The Lowest Of The Greatest

Who’s the greatest is often debated. Who’s the greatest President? Who’s the greatest of any given sport? The disciples of Jesus Christ seemingly could never let go of which one of them was the greatest (Matthew 18:1-5, Mark 9:33-37, and Luke 9:46-48). Peter, James, and John must have believed they were in line for the title since they were the only three invited up on the Mount of Transfiguration.

But who did Jesus say was the greatest among men? It’s the Elijah of the New Testament and the answer is found in Matthew 11:11:

“Truly, I say to you, among those born of women there has arisen no one greater than John the Baptist. Yet the one who is least in the kingdom of heaven is greater than he.”

Here Jesus makes a paradoxical statement about him. He names John as the greatest, yet immediately states that the least in the kingdom of heaven is greater. So where is Jesus going with this?

Let’s first note that the greatness that Jesus is referring to is John’s unique position in preparing the way for the Messiah. It wasn’t because of John’s talent, special merit, or personal holiness. It was because he was chosen to fulfill the prophecies from Isaiah 40:3 and Malachi 3:1

Next, let’s remember John’s special birth. The angel in Luke 1:14-17 tells Zechariah (John’s father):

And you will have joy and gladness, and many will rejoice at his birth, for he will be great before the Lord. And he must not drink wine or strong drink, and he will be filled with the Holy Spirit, even from his mother’s womb. And he will turn many of the children of Israel to the Lord their God, and he will go before him in the spirit and power of Elijah, to turn the hearts of the fathers to the children, and the disobedient to the wisdom of the just, to make ready for the Lord a people prepared.”

Later on John leaps in Elizabeth’s womb when she meets Mary who is pregnant with Jesus (Luke 1:41).

Now to understand Jesus’s statement we also have to back up and understand the full context of Matthew 11. John the Baptist was in prison when Jesus proclaimed him the greatest. The man predestined to prepare the way for the Messiah is no longer sure he was right about Jesus as he sits in a dark dungeon wondering if he got it wrong. 

Can you imagine what was running through John’s mind? Isn’t it just like us to question God in our lowest moments? John had previously declared he was unworthy to baptize Jesus and that he couldn’t even carry His sandals (See Matthew 3). Now John was sending messengers to question Jesus to confirm if He really was the Messiah (Matthew 11:2-3). 

The greatest was at his lowest and Vance Havner sums it up nicely for us: “What (John) had preached like a living exclamation point had become a question mark to the Preacher Himself. But our Lord did not reprimand the troubled prophet. Instead He made His best statement about John the Baptist on the same day the prophet made his worst statement about the Lord.”

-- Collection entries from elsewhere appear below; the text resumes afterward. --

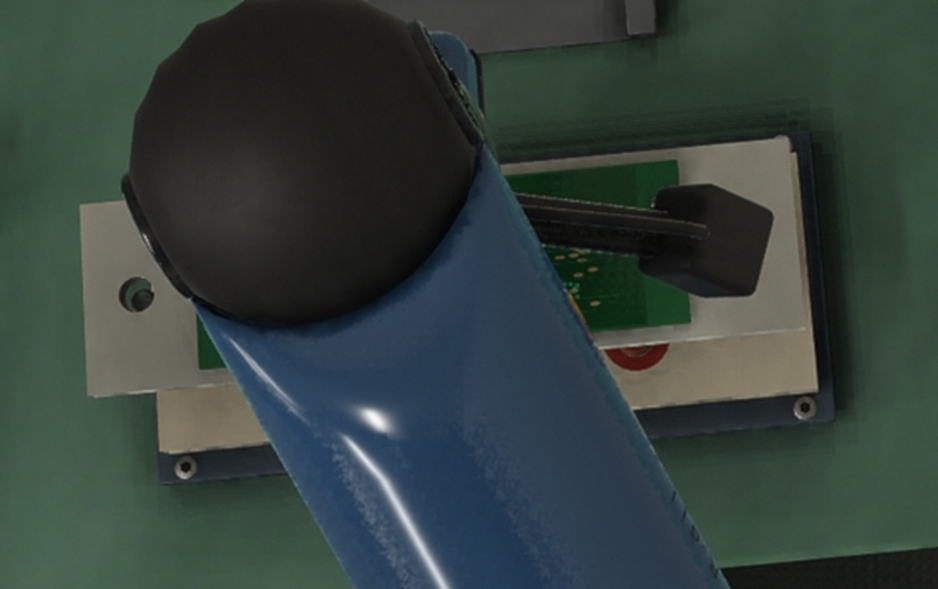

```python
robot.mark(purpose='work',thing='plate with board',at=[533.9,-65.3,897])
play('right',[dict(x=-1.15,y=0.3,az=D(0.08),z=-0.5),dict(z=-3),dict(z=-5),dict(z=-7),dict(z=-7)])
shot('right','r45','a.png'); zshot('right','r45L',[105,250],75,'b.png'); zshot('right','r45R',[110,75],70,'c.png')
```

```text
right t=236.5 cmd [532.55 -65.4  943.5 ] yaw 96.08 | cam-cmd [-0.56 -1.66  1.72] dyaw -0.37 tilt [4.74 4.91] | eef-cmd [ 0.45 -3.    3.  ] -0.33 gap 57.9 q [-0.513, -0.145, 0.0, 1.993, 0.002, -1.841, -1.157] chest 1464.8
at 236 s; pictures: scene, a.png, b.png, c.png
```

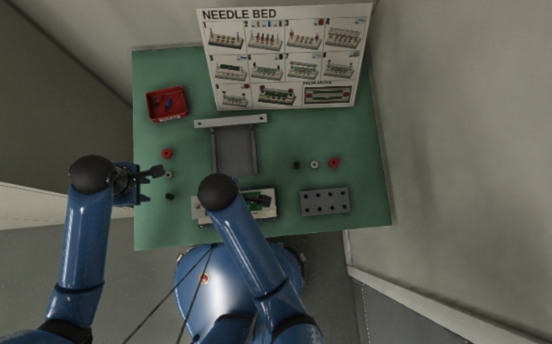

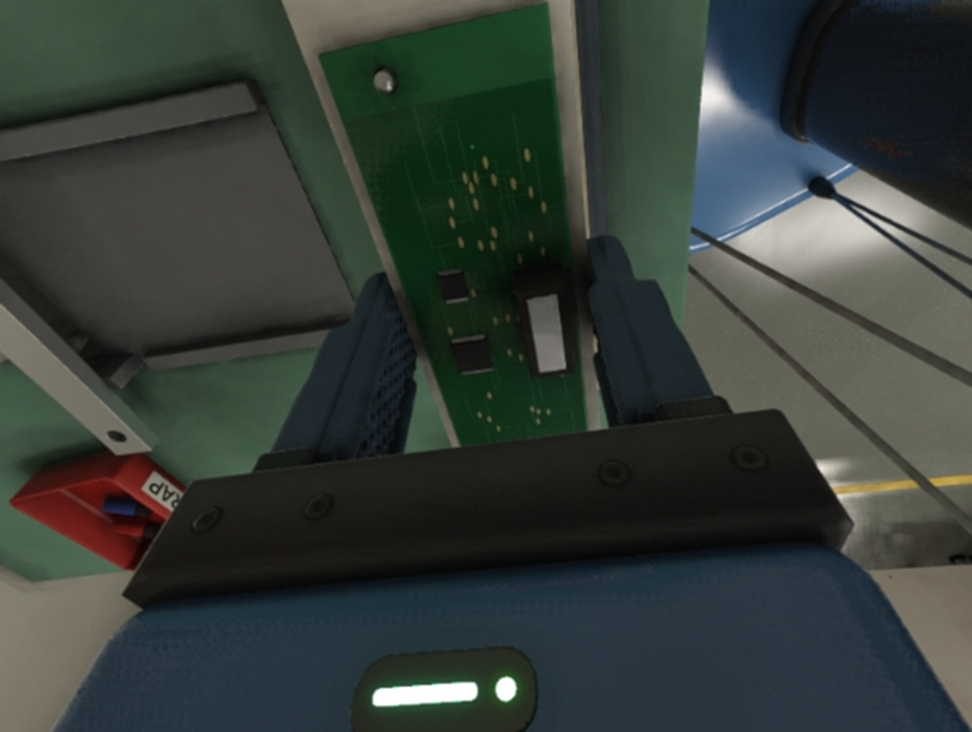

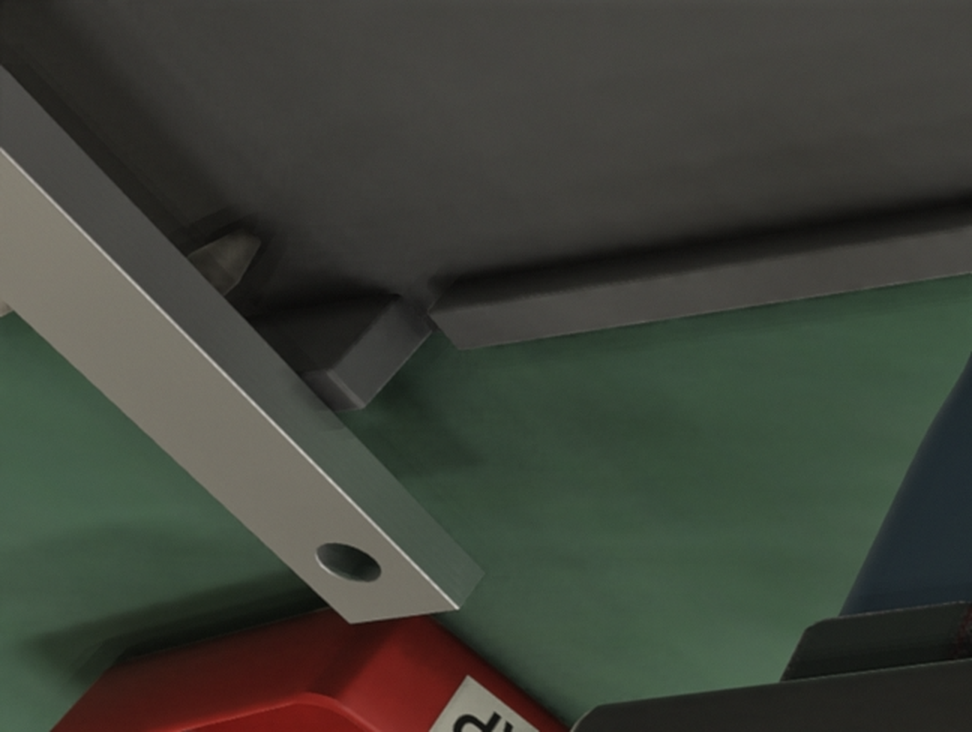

And Jesus answered them (those that John sent), “Go and tell John what you hear and see: the blind receive their sight and the lame walk, lepers are cleansed and the deaf hear, and the dead are raised up, and the poor have good news preached to them. And blessed is the one who is not offended by me (Matthew 11:4-6).”

Havner goes on to state: In other words, “Blessed is he who does not get upset by the way I run my business!…God doesn’t operate by our timetable and sometimes it does not add up on our computers.”

The answer Jesus gave was an amazing confirmation that He truly was the Messiah, and his last sentence is an indictment of many offended Christ followers. The greatest prophet was prophetic indeed when he said, “He must increase, but I must decrease (John 3:30).” John never made it out of prison and then lost his head to a wicked, foolish promise made by King Herod (See Mark 6). John didn’t live to witness the horrors of Christ on the cross and didn’t get to see His victorious resurrection, yet he accomplished all that God called him to do.

When we find ourselves at our lowest, let’s remember John the Baptist and know that during our hardest trials and difficulties God may be doing His greatest work in us, through us, and around us (without us). Yet He is still good and great and worthy of all praise.

And here one other passage comes to mind…I wonder if John the Baptist remembered Habakkuk’s prayer while he was in prison (See Habakkuk 3). It fittingly begins with:

Lord, I have heard of your fame;
I stand in awe of your deeds…(NIV)

And later Habakkuk rejoices in song (3:17-19) and gives us a glimpse of what he’s learned as a model for how we should trust and praise God in the midst of suffering (in this case famine):

Though the fig tree should not blossom,
nor fruit be on the vines,
the produce of the olive fail
and the fields yield no food,
the flock be cut off from the fold
and there be no herd in the stalls,
yet I will rejoice in the LORD;
I will take joy in the God of my salvation.
GOD, the Lord, is my strength;
he makes my feet like the deer’s;
he makes me tread on my high places. (ESV)

Though…Yet…Though I’m in prison…Yet will I praise you. We can trust Him because He is good and He is great. He must increase, but I must decrease for He is the Greatest!